Когда метр Эмери спросил у Жанны, для чего нужны солдаты, если сам бог хочет избавить французский народ от бедствий, то он затронул сложную теологическую проблему соотношения божественного провидения и человеческой деятельности. За этим вопросом стояли труды Августина и Фомы. Но что стояло за безукоризненным с догматической точки зрения ответом Жанны: солдаты будут сражаться, а бог пошлет им победу?

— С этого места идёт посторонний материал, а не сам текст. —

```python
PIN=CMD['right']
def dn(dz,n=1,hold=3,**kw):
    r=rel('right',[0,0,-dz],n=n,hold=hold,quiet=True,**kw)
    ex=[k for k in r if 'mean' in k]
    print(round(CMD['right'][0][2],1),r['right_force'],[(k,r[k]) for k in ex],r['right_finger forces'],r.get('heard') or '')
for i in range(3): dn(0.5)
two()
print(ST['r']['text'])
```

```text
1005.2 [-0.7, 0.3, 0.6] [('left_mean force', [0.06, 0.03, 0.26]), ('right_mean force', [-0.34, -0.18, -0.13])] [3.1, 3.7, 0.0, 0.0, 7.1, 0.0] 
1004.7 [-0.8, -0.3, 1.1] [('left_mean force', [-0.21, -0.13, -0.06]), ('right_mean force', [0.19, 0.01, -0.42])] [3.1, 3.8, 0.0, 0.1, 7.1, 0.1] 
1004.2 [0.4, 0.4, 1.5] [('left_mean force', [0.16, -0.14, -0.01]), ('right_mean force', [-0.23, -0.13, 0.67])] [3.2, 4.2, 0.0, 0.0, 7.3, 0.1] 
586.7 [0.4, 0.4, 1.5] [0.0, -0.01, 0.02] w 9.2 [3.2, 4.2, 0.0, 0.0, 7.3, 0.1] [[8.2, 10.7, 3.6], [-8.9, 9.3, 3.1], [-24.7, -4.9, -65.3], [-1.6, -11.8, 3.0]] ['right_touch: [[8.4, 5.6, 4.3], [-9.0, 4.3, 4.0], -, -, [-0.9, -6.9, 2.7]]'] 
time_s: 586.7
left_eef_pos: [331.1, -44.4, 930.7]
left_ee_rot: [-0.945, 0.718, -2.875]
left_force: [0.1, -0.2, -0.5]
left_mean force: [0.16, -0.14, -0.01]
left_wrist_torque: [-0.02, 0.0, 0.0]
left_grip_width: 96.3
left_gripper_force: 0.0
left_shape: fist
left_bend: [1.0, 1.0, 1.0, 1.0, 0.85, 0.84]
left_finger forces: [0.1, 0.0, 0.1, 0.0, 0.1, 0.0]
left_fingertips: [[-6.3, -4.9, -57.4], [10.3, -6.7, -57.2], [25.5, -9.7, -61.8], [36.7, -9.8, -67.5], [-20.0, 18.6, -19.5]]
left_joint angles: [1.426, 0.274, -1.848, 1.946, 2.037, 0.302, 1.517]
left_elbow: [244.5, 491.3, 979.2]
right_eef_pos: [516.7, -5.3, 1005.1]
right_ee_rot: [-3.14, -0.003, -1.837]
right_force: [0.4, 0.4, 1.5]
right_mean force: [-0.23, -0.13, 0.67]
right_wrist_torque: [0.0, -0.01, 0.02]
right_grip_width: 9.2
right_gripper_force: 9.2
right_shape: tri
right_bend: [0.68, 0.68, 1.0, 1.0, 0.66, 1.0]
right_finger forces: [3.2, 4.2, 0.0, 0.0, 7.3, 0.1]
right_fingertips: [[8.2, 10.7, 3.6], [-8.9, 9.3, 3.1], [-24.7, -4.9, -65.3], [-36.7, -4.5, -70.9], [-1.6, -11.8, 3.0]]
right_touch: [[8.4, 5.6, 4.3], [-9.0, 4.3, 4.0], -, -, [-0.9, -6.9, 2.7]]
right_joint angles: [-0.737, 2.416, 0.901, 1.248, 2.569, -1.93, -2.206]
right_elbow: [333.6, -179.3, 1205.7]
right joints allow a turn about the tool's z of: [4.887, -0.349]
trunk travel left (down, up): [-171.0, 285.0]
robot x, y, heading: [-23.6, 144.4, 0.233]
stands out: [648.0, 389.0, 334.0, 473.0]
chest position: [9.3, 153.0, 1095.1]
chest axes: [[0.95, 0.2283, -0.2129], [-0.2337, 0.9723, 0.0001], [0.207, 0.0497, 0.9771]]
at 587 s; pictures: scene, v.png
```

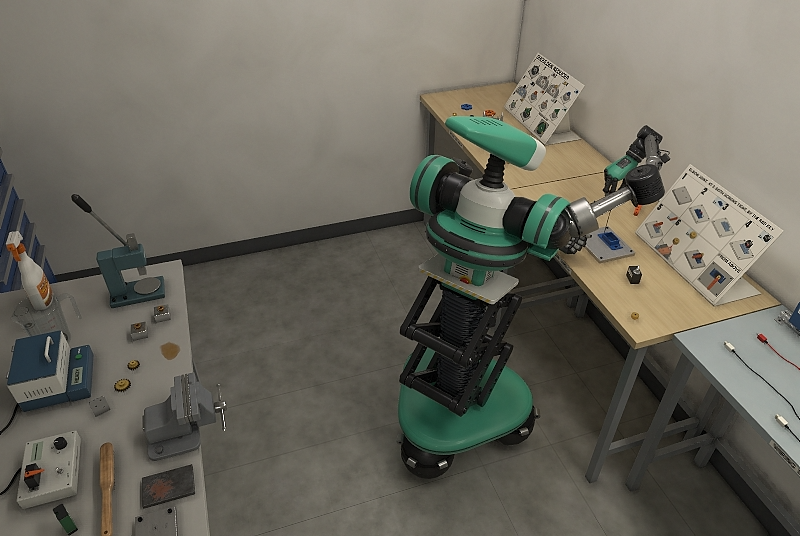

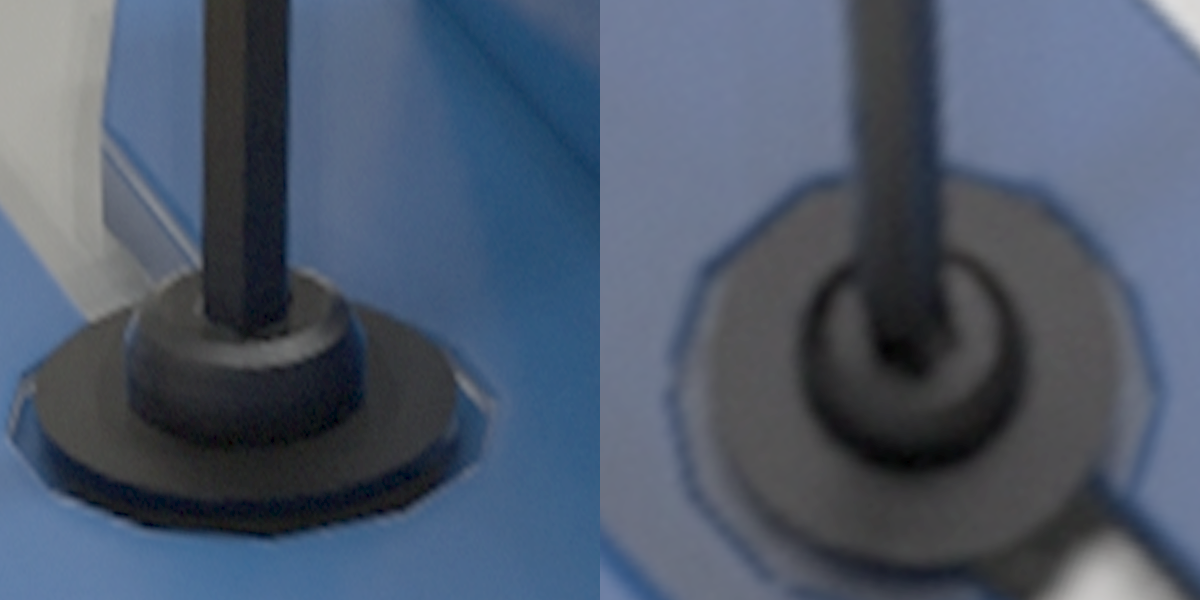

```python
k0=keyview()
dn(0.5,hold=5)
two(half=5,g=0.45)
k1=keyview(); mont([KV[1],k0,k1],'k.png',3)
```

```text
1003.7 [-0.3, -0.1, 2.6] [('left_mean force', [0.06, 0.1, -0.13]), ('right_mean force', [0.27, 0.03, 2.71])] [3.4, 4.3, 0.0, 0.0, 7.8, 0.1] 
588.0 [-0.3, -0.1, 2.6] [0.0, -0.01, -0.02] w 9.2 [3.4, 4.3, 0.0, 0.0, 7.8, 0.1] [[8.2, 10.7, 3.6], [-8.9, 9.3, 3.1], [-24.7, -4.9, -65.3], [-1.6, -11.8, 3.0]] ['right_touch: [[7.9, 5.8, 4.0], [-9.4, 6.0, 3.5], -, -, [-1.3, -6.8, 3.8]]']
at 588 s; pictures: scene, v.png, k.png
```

На руанском процессе судьи-богословы задали ей точно такой же, по существу, вопрос: почему она пыталась бежать из плена, хотя была уверена, что ее спасет бог? В этом месте протокола допроса мы читаем: «Она сослалась на французскую пословицу: „Помогай себе, л бог поможет тебе (Aide — toi Dieu t'аidra — совершеннейший аналог русской пословицы «На бога надейся, а сам не плошай». — В. Р.)"» (Т, I, 156). Как видим, существовала некая фольклорная «модель» ответов на подобные вопросы, с помощью которой Жанна оба раза блестяще вышла из затруднения.

Уже упоминавшаяся Маргарита Ла Турульд, которая осенью 1429 г. принимала Жанну в Буржо, приводила, ссылаясь на рассказ своей гостьи об экзамене в Пуатье, ее слова, обращенные к клирикам: «В книгах господа нашего написано больше, чем в ваших [сочинениях]» (О, 1, 377). Эти дерзкие слова, по-видимому, действительно были ею сказаны: ведь говорила же она ученому монаху Сегену, что верит в бога больше, чем он, и что святые говорили с ней на лучшем языке, нежели язык самого экзаменатора. Отсюда, разумеется, еще вовсе не следует, будто Жанна, сама того не зная, высказывала еретические мысли, близкие идеям Яна Гуса: в таком случае {126} богословы не санкционировали бы ее миссию. Здесь проявилось лишь извечное недоверие «простецов» к «книжникам». Оставаясь в пределах ортодоксального католицизма, испытуемая и экзаменаторы говорили на языках разных культур. Утверждая, что в «книгах господа» сказано больше, чем в сочинениях «книжников», неграмотная крестьянская девушка имела, очевидно, в виду даже не священное писание, но начертанную рукою создателя «книгу божьего мира» (очень распространенный образ в это время) — точнее, мира тех народных религиозных представлений, из которых складывалось ее понимание собственной роли посланницы неба.